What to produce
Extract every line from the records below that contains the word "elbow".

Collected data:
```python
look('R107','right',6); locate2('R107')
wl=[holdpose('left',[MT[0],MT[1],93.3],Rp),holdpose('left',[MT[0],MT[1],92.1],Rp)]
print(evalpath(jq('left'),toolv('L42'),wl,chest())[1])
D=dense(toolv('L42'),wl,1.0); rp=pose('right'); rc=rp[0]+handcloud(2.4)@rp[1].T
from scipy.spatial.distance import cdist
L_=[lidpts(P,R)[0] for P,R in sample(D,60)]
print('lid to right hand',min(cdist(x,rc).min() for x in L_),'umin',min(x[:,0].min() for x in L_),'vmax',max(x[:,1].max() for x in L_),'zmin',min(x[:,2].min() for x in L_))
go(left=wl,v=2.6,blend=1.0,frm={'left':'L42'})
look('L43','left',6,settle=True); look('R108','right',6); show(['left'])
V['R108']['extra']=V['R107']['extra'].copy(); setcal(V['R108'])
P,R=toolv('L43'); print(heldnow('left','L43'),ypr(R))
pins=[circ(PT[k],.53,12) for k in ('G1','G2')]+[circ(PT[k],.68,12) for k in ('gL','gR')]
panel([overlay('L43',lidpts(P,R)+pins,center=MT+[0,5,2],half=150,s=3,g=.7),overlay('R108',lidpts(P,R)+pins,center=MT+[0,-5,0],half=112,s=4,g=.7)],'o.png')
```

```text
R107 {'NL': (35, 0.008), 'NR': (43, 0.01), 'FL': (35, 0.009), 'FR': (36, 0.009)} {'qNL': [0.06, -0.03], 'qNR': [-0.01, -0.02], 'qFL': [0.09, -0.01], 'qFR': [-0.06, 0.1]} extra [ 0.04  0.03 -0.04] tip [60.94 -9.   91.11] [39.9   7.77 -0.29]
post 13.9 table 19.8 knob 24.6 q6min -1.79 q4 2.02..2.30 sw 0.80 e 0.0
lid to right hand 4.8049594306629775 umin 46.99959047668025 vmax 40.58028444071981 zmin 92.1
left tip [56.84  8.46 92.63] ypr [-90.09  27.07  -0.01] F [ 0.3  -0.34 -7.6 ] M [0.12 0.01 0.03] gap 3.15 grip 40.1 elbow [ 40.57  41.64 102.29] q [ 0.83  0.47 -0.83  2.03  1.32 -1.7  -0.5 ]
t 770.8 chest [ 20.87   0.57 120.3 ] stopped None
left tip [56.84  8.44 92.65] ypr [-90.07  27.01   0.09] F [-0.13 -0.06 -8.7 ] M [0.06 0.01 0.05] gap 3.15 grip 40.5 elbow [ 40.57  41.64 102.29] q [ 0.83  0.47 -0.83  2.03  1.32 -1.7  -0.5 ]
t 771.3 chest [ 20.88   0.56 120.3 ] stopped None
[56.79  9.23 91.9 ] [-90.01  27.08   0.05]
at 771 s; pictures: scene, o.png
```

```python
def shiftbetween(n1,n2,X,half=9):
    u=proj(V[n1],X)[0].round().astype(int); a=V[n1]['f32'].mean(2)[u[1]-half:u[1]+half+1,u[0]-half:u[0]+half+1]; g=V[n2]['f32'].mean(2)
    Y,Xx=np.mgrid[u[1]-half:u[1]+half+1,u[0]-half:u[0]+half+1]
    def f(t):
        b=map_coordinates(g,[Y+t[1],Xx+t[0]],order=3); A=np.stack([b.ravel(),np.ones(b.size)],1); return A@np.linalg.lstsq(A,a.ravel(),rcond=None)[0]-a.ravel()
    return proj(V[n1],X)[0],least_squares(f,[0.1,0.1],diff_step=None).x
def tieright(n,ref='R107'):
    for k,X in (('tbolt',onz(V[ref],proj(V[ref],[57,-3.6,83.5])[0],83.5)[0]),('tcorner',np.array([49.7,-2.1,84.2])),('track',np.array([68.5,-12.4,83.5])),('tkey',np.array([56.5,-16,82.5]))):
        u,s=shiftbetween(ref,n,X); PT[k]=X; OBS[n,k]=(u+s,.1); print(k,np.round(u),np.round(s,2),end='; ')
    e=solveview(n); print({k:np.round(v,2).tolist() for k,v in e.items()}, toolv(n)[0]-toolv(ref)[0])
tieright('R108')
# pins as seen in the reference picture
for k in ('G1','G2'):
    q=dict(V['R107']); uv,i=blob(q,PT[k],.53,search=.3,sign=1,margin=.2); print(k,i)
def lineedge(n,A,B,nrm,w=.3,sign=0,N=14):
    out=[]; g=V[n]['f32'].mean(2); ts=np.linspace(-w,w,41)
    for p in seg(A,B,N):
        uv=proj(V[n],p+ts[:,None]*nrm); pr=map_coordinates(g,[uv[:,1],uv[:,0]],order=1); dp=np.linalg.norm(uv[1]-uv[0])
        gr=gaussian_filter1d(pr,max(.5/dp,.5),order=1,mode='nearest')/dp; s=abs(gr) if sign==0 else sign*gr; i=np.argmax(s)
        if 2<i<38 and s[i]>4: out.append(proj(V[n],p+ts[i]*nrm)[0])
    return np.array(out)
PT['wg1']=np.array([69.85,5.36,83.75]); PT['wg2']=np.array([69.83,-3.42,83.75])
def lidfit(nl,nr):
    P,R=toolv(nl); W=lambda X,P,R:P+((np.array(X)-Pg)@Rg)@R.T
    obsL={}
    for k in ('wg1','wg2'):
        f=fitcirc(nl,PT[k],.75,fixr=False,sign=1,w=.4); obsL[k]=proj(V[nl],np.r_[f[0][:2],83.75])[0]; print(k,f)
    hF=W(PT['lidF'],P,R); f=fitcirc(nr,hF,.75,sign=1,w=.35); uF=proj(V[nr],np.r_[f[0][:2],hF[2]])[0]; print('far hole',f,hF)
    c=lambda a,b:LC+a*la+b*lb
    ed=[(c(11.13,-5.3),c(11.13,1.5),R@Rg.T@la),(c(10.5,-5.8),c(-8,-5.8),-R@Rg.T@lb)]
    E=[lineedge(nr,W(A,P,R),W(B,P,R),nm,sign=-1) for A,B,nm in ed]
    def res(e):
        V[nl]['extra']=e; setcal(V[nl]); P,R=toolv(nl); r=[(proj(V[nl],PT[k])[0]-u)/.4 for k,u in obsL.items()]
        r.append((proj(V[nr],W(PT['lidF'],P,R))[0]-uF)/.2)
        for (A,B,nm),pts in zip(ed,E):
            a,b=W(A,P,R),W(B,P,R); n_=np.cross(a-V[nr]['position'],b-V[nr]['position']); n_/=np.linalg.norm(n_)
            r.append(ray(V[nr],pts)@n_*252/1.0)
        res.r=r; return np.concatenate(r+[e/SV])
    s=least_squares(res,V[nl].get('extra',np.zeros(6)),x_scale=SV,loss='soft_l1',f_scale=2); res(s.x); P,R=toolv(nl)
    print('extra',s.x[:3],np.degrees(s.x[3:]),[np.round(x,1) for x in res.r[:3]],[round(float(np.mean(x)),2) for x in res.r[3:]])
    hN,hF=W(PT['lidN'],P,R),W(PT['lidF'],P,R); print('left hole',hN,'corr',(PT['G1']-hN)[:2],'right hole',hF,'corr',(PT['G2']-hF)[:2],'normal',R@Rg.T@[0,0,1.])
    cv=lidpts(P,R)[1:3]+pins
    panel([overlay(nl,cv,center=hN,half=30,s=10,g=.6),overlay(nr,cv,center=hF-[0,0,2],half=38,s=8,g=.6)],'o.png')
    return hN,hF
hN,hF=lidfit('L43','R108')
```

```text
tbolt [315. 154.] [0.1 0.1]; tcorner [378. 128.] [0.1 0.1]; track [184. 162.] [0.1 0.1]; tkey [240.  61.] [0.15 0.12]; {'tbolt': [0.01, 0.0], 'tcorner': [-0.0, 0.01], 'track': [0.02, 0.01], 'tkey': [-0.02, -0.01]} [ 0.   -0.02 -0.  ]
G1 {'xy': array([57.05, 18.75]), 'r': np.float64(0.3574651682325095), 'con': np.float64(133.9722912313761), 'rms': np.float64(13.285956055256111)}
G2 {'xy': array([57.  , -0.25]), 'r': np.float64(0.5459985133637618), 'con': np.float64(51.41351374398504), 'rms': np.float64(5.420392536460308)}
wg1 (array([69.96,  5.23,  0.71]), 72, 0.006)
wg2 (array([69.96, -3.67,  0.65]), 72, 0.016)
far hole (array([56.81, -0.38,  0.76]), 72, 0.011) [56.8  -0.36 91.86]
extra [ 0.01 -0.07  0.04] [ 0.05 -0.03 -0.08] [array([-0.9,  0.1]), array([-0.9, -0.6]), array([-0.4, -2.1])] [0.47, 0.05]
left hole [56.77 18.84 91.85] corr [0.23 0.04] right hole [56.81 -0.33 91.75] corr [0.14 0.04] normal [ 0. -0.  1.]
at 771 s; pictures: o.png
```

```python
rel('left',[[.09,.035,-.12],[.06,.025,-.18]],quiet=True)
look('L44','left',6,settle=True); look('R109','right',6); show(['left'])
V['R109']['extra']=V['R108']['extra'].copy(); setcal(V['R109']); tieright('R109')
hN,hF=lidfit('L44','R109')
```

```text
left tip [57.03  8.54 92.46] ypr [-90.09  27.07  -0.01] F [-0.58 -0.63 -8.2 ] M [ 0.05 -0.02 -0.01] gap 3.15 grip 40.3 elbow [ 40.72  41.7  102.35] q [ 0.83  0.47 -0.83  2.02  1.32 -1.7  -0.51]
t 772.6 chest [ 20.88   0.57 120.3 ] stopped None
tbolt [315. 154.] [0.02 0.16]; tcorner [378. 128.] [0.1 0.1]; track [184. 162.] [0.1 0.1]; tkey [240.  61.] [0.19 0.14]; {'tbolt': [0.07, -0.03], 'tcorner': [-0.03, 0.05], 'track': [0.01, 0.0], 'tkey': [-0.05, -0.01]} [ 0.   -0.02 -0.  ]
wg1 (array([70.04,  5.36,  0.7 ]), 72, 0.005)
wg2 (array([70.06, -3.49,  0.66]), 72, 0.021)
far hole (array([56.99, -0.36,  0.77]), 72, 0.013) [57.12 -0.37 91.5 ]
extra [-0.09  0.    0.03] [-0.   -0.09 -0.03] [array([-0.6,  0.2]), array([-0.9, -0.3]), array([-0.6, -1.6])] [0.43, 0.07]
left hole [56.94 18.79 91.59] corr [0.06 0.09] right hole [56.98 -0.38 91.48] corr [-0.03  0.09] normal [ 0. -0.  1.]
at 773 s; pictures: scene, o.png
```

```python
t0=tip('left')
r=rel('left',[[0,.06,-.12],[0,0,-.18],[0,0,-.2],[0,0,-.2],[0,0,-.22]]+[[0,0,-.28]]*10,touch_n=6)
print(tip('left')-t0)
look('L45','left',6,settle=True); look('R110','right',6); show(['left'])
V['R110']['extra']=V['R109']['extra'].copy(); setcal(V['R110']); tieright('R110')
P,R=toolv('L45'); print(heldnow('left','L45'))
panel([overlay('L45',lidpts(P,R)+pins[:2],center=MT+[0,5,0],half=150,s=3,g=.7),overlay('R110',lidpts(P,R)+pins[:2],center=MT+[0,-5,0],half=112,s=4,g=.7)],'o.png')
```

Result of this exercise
left tip [56.84  8.46 92.63] ypr [-90.09  27.07  -0.01] F [ 0.3  -0.34 -7.6 ] M [0.12 0.01 0.03] gap 3.15 grip 40.1 elbow [ 40.57  41.64 102.29] q [ 0.83  0.47 -0.83  2.03  1.32 -1.7  -0.5 ]
left tip [56.84  8.44 92.65] ypr [-90.07  27.01   0.09] F [-0.13 -0.06 -8.7 ] M [0.06 0.01 0.05] gap 3.15 grip 40.5 elbow [ 40.57  41.64 102.29] q [ 0.83  0.47 -0.83  2.03  1.32 -1.7  -0.5 ]
left tip [57.03  8.54 92.46] ypr [-90.09  27.07  -0.01] F [-0.58 -0.63 -8.2 ] M [ 0.05 -0.02 -0.01] gap 3.15 grip 40.3 elbow [ 40.72  41.7  102.35] q [ 0.83  0.47 -0.83  2.02  1.32 -1.7  -0.51]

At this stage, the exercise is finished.